British concert pianist

Mark Bebbington (born 17 January 1962) is a British concert pianist. He is a notable advocate of British music.

==Biography==
Mark Bebbington studied at the Royal College of Music with Kendall Taylor and Phyllis Sellick and later in Italy with Aldo Ciccolini.
As an advocate of British music, he has given premieres in concert and on CD of major works by Vaughan-Williams, Arthur Bliss, William Mathias, Ivor Gurney and John Ireland.

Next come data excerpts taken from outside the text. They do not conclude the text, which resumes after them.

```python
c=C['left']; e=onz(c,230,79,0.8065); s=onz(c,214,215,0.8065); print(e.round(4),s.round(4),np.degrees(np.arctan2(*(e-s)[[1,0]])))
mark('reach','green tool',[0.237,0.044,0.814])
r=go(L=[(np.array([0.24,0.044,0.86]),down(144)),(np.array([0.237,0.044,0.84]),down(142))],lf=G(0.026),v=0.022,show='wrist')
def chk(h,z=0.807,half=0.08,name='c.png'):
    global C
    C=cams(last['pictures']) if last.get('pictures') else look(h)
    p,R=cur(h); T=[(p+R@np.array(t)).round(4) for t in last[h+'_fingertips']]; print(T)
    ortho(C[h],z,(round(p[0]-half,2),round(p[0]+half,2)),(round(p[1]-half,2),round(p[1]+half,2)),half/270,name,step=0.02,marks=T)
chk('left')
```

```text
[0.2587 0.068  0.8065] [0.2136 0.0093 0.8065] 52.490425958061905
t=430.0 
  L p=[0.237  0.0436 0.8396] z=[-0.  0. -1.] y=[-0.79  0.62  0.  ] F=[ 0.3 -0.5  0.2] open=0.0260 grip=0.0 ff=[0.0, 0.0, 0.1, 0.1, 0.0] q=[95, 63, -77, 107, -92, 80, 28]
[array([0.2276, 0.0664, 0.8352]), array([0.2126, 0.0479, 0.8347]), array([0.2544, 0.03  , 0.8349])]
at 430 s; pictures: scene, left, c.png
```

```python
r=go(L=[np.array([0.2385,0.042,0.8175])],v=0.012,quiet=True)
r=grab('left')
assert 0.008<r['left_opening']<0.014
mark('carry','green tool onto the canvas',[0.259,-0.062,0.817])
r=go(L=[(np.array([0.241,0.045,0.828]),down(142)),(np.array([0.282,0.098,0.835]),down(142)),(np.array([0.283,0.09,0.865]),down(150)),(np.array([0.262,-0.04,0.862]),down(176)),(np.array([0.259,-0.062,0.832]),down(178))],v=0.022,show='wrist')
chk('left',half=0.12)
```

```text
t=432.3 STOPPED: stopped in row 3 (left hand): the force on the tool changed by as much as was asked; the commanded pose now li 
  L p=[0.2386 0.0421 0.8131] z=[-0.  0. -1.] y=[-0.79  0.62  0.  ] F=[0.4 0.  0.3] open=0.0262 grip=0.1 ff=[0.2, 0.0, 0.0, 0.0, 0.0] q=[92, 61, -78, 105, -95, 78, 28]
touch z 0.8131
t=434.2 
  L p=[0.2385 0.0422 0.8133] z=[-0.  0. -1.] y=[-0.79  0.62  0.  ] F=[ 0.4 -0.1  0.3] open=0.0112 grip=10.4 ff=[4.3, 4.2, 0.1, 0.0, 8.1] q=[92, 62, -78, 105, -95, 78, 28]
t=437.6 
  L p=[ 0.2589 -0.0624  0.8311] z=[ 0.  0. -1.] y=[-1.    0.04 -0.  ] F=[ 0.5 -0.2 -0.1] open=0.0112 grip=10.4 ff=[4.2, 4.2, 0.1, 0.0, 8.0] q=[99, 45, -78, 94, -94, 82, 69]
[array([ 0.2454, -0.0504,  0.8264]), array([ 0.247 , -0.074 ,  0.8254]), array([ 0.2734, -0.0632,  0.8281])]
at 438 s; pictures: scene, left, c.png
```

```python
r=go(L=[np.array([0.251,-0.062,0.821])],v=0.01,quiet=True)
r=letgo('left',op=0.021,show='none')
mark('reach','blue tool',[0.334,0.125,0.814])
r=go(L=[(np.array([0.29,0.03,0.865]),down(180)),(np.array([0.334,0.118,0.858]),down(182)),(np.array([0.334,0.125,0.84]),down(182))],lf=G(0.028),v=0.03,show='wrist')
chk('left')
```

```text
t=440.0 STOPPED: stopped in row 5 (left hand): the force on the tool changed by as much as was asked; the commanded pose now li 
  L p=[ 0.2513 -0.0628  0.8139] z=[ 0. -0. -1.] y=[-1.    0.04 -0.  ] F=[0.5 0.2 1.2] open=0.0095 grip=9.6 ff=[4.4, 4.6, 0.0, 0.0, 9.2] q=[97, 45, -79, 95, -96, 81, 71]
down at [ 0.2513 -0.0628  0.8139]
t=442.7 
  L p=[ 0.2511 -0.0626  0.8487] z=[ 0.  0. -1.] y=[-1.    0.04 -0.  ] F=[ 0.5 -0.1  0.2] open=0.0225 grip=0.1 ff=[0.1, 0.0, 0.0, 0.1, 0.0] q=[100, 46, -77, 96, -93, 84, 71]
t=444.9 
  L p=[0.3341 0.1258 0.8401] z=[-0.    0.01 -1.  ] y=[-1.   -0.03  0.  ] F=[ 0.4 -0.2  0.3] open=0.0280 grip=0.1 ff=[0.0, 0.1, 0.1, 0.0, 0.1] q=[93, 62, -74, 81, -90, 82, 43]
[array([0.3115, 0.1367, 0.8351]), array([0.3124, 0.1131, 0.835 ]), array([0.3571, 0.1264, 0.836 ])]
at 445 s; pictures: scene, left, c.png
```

Mark has recorded widely for Somm label, including complete cycles of Frank Bridge and John Ireland; both of these cycles, consisting of seven CDs, have received consecutive sets of five-star reviews in BBC Music Magazine. He has also recorded works by Francis Poulenc on the Resonus Classics label, earning a Gramophone Magazine ‘Editor’s Choice’. In addition, Mark has the distinction of being the first pianist to be invited to record at Birmingham's Symphony Hall.

Over recent seasons, he has toured extensively throughout Central and Northern Europe, the Far East and North America, and has performed with the Czech National, Flanders, London Philharmonic, Philharmonia and Royal Philharmonic orchestras and the London Mozart Players. As a recitalist, he makes regular appearances at major UK and international festivals. Bebbington made his Carnegie Hall debut with Leon Botstein and the American Symphony Orchestra playing Richard Strauss’s Parergon in 2014.